Harusnya, Audy memang mencobanya pada saat latihan. Sayangnya, setelah ujian IELTS, anggota band malah kesulitan mencari waktu. Rida tidak ingin Audy mendapat masalah gara-gara membolos pengayaan. Kalau sampai Audy dilarang bermain band, malah repot. Apalagi sekolah juga punya kebijakan untuk menjaga prestasi para siswanya. Meski di satu sisi sekolah mendukung penuh ekstrakurikuler, tetapi jika ada siswa yang nilainya terganggu, pihak sekolah melalui guru BK dan wali kelas bisa saja melarang keikutsertaan siswa tersebut.

Masalah lain yang muncul adalah padatnya jadwal studio. Entah kenapa. Apa karena akhir tahun, ya? Jadi, banyak band amatir yang berlatih untuk pesta pergantian tahun di komplek-komplek perumahan nanti? Akan tetapi, bukankah malam pergantian tahun bertepatan dengan bulan puasa? Masihkah orang berpesta di bulan puasa? Ah, entahlah! Sekarang pun pesta masih menarik meski katanya sedang krismon–krisis moneter. Setidaknya, di sekolah beberapa kali Audy melihat kertas-kertas undangan “sweet seventeen” beredar dari kelas ke kelas.

Akhirnya, latihan dilakukan seadanya. Bahkan Audy dan Rida hanya berlatih menggunakan gitar akustik di ruang serbaguna yang biasa digunakan anggota vocal group dan paduan suara. Bersama Vian pastinya, tetapi tanpa Danisa karena tidak ada perangkat drum. 

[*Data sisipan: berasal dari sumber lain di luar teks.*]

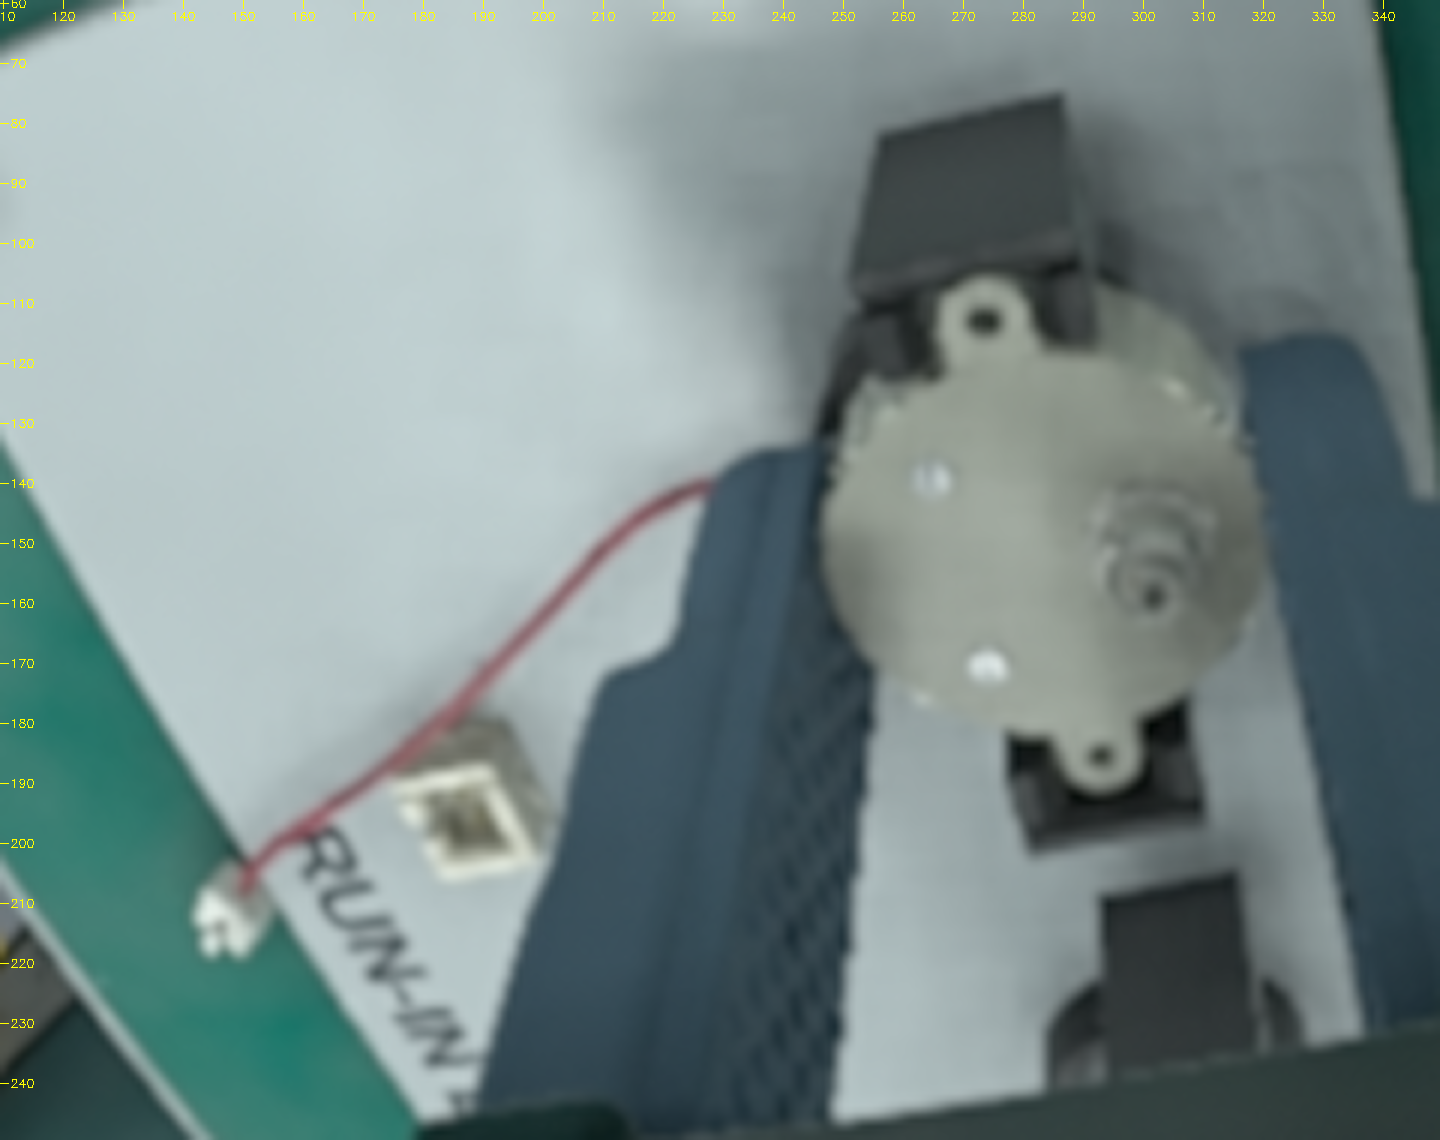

Sunny came home….” Dan petikan gitar pun mengakhiri penampilan band kelas tiga di atas panggung.

“Yeeeeeaaaayyyy…!”

Sorak-sorai penonton terdengar riuh.

“Keren … keren!”

Tak lama, para personel band tersebut turun melalui tangga belakang panggung. Audy menatap mereka dengan tegang. Karena, artinya setelah ini adalah giliran band-nya.

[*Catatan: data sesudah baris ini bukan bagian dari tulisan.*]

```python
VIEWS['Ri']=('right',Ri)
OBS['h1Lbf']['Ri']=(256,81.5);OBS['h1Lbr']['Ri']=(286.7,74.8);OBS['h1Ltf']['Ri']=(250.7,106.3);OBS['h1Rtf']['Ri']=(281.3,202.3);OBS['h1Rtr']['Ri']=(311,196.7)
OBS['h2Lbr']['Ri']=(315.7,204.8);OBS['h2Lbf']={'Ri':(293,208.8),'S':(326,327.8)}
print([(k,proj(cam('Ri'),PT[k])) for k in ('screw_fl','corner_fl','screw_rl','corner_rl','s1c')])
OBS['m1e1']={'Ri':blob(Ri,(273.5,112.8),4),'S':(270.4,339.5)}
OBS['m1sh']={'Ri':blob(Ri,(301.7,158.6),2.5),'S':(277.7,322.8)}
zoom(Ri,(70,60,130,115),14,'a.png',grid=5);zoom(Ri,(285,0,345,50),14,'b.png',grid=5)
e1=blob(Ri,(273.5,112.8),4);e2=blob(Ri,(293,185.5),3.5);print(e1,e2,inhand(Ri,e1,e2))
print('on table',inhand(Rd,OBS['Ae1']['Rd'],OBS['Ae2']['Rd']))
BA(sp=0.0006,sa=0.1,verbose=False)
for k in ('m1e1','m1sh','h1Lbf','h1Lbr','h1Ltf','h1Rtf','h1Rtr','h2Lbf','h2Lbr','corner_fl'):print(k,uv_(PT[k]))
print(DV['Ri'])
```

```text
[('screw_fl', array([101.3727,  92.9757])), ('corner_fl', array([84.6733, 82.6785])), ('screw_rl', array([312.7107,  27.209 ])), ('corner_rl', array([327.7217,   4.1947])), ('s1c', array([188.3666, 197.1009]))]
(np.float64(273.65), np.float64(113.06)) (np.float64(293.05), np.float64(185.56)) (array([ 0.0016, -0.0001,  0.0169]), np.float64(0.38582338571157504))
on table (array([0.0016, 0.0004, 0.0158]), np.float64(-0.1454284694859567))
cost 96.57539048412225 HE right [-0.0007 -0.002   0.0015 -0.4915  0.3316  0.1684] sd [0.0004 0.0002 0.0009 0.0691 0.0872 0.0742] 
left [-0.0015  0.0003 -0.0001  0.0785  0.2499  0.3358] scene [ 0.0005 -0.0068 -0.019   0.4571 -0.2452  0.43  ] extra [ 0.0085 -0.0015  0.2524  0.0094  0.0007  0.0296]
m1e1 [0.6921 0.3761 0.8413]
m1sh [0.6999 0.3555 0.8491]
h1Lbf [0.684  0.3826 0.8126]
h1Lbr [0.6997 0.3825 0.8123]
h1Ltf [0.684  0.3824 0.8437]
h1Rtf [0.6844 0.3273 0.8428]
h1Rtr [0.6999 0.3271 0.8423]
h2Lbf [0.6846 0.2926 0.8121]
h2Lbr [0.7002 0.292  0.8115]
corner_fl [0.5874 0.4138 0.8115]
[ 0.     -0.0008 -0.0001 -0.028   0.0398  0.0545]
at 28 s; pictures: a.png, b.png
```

“Selanjutnya … THE LEMONGRASS!”

Audy menghela napas. Sekarang adalah saatnya mereka mencoba tampil dengan peralatan band lengkap setelah terakhir mereka berlatih di studio sebelum Audy ujian IELTS. Audy sama sekali belum mencoba memainkan lagu tersebut dengan kunci “D” gantung di gitar listrik. Benarkah efeknya lebih terasa?

“Tenang aja. Pasti kita bisa, kok.” Rida berusaha menghibur teman-temannya.

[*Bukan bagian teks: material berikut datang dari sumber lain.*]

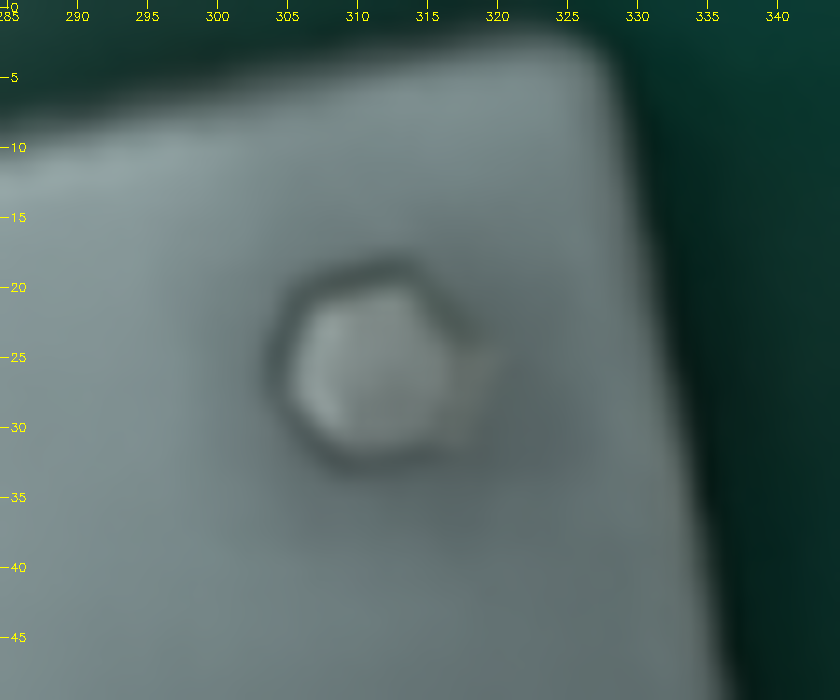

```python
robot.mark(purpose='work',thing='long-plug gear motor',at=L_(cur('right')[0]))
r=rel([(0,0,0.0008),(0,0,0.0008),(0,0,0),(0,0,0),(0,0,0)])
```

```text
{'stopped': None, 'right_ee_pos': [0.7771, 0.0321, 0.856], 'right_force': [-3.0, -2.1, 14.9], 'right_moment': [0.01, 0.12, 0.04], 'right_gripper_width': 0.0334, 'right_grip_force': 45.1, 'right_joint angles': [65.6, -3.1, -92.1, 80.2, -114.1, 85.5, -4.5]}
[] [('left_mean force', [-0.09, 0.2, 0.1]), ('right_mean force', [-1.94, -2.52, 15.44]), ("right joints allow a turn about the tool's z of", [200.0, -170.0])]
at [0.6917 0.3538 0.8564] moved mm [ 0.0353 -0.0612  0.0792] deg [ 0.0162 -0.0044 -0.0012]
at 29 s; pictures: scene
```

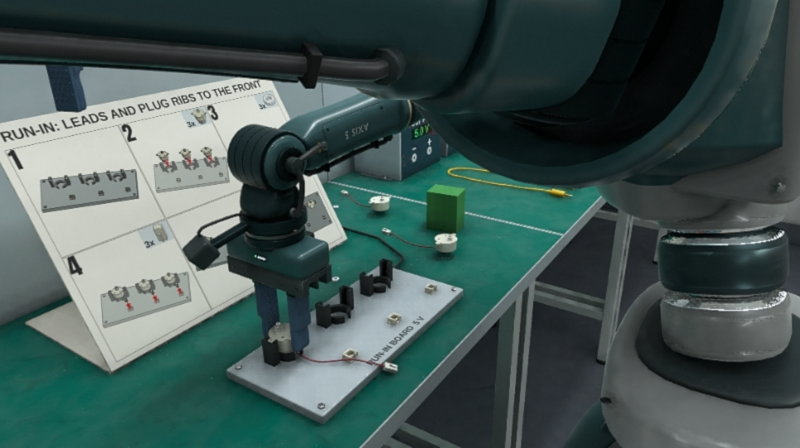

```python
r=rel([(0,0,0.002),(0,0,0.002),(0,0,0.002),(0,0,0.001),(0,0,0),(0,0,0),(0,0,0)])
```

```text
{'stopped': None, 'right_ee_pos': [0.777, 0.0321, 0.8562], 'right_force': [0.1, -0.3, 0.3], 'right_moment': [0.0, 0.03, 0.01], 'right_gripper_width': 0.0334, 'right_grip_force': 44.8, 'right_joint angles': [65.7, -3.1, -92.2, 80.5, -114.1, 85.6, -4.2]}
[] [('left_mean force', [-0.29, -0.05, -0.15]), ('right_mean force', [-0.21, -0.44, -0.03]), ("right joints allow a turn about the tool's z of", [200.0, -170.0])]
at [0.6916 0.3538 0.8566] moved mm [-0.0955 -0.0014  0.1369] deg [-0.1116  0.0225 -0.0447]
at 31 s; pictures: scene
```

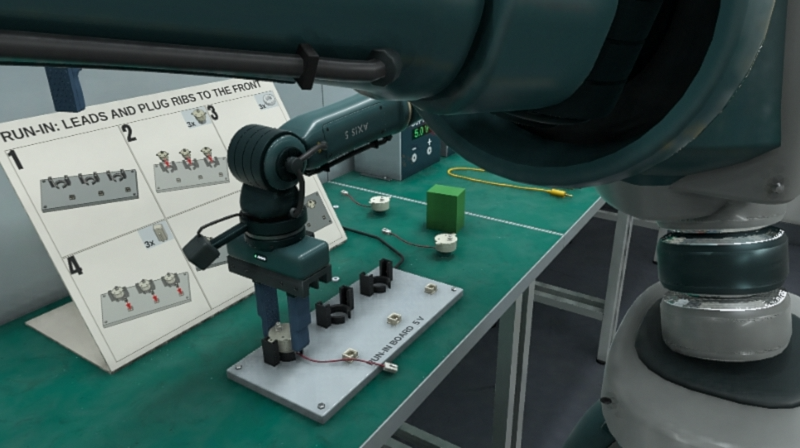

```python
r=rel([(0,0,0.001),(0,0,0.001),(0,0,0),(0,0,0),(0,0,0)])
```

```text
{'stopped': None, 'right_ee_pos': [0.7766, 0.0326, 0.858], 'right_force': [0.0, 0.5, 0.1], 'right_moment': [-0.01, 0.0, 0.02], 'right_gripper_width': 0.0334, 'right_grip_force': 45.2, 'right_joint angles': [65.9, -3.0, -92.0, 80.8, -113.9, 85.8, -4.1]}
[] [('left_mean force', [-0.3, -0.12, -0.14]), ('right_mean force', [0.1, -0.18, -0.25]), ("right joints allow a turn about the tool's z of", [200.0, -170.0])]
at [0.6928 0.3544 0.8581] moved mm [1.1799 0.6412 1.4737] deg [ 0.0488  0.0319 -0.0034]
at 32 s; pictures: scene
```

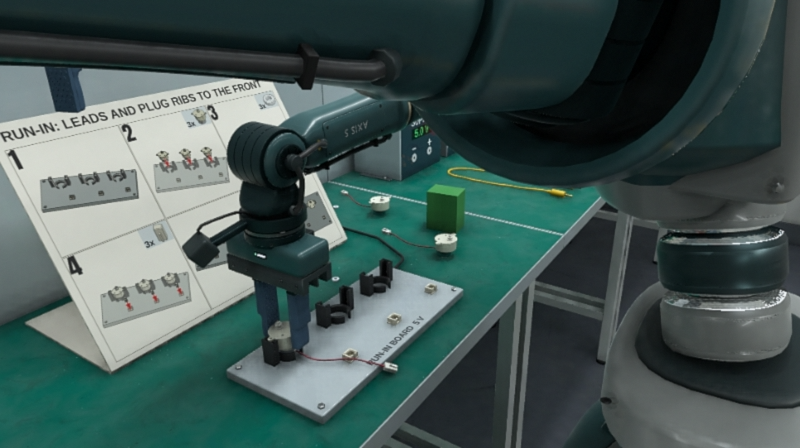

Pembawa acara tanpa basa-basi langsung memanggil The Lemongrass yang langsung diikuti oleh munculnya Vian yang melompat ke atas panggung. Penonton pun semakin riuh.

“Halo! Salam putih abu-abu! SAYA GAYA JAYA!” Vian meneriakkan slogan sekolah mereka.

Penonton pun semakin histeris.

“Vian! Vian!”

Nama Vian tampaknya memang sudah jaminan mutu untuk musik. Semua mengakui talenta Vian. Suara Vian bahkan sudah menyihir para senior ketika audisi band tahun lalu. Di vocal group, Vian juga sering menjadi lead. Makanya, banyak yang menyayangkan bubarnya band Vian.